Берггольц родилась в роковом для русской поэзии 1910 году – роковом, потому что очень уж трагичны судьбы ее ровесников. Предваряя вторую, недописанную часть автобиографических «Дневных звезд», она писала: «А уж путь поколения вот как прост – внимательно погляди: позади – кресты. Кругом – погост. И еще кресты – впереди».
Ее первый муж Борис Корнилов расстрелян, его ближайший друг Павел Васильев – вероятно, единственный поэт этого поколения, с полным правом претендовавший на звание гения, – расстрелян, Твардовский, вроде бы государственно признанный, затравлен; сама Берггольц отсидела, на допросах из нее выбили ребенка (это была третья беременность, первая дочь умерла в семилетием возрасте, вторая прожила всего год). Она прошла блокаду, потеряла в сорок втором году главного мужчину своей жизни, третий брак – сравнительно благополучный – тоже распался в шестьдесят первом; она спивалась, на годы расставалась со стихами, главная ее автобиографическая книга осталась в набросках, главные тексты надолго погребены в архиве.
Рискну сказать, что она единственный русский поэт XX века, чьи стихи, судьба, документы, личность, проза, дневники – могут быть поняты и оценены только в комплексе. Конечно, жизнетворчество стало в прошлом веке не менее легитимной литературной стратегией, чем писательство как таковое, но Берггольц, собственно, не по этому делу, она своей судьбы сознательно не выстраивала; просто, как сказал один действительно крупный знаток русской поэзии, как человек она была значительно крупнее себя-поэта. В чем тут дело – только ли в том, что ее изобразительные средства были недостаточны, что она оставалась в рамках «нормативной советской поэтики», как это пренебрежительно называют? Думаю, нет: не создана еще та поэтика (и вряд ли когда появится), которая была бы достаточна для выражения ужасов XX века. Ну просто есть вещи, которые не напишешь в стихах. После Освенцима, опровергая Адорно, миллионы пишут стихи, потому что «дело забывчиво, а тело заплывчиво»; но во время Освенцима писать нельзя. Или можно, но о другом, или вполсилы, или недоговаривая, потому что втолкнуть все это в стихи – значит уничтожить стихи. А Берггольц хотелось, чтобы ее ленинградские поэмы были все-таки поэмами, а не дневниками; ей надо было внушать людям другие чувства – веру, милосердие, сознание собственного величия, а не ужас и отчаяние. И потому она не написала всего, что могла, и очень многое упрятала в дневники.

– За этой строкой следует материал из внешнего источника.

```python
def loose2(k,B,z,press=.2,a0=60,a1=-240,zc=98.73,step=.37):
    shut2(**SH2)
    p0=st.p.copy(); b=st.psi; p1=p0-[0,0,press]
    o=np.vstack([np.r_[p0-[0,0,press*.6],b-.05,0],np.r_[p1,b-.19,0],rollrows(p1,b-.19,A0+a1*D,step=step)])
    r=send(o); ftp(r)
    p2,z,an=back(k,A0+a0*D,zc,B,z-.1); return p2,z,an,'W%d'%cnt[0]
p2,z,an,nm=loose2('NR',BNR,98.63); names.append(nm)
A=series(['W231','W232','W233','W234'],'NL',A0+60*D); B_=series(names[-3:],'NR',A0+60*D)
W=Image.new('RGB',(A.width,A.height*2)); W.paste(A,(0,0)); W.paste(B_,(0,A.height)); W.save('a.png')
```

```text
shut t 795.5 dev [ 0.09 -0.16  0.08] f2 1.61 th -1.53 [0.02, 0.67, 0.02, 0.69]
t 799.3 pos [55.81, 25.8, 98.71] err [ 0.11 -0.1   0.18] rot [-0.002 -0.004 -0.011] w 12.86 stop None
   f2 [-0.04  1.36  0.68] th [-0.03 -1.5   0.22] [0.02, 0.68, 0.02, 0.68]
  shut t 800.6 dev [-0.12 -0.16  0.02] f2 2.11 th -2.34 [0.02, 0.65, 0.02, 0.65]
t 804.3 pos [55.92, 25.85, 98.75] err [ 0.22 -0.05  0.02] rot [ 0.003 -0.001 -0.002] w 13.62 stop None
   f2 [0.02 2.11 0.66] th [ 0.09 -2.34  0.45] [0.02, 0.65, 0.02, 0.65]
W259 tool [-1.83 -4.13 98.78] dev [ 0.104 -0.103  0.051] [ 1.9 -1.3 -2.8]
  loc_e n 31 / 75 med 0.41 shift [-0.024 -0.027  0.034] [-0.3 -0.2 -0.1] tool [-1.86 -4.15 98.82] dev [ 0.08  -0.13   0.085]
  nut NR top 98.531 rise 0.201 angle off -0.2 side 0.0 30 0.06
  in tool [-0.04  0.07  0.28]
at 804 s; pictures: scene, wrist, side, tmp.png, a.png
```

Поэты XX века часто бывают крупнее собственного творчества именно потому, что обстоятельства времени места не могут быть отражены в текстах; вот почему, кстати, большинство советских поэтов-фронтовиков – исключениями я считаю Слуцкого и Самойлова, по-человечески интересней собственных стихов. (И Слуцкий заплатил за свой опыт безумием, а Самойлов свою войну записал прозой, в «Памятных записках», в дневниках; в стихах столь многое загнано в подтекст, что сегодняшний читатель и не расшифрует, пожалуй.)
Случай Берггольц – он в русской поэзии совершенно особый: стихи у нее часто корявые (и это так и надо, потому что тем живей интонация), и вытянуть тему она может не всегда, и съезжает временами на штамп. Но по ее стихам – особенно если чи тать их вместе с дневниками, с письмами к мужьям, отцу, сестре, с протоколами ее допросов и общественных осуждений – видно, что она поэт, и огромный. Тень ненаписанного стоит за ней (и это было особенно видно при ее жизни, когда лучшее не печаталось; тюремные и некоторые любовные стихи были опубликованы лишь посмертно, из главной прижизненной книги «Узел» их выбросили). Берггольц – один из сильнейших русских поэтов советской эпохи, хотя главные сочинения этого поэта, наряду со стихами, – записи для себя одной и наброски к ненаписанной второй части автобиографической повести «Дневные звезды». По стихам Берггольц видно, сколько всего не лезет в эти стихи. И это ненаписанное, принципиально не выразимое в стихах – стоит над ее именем и над стихами, как облако дыма над пожарищем.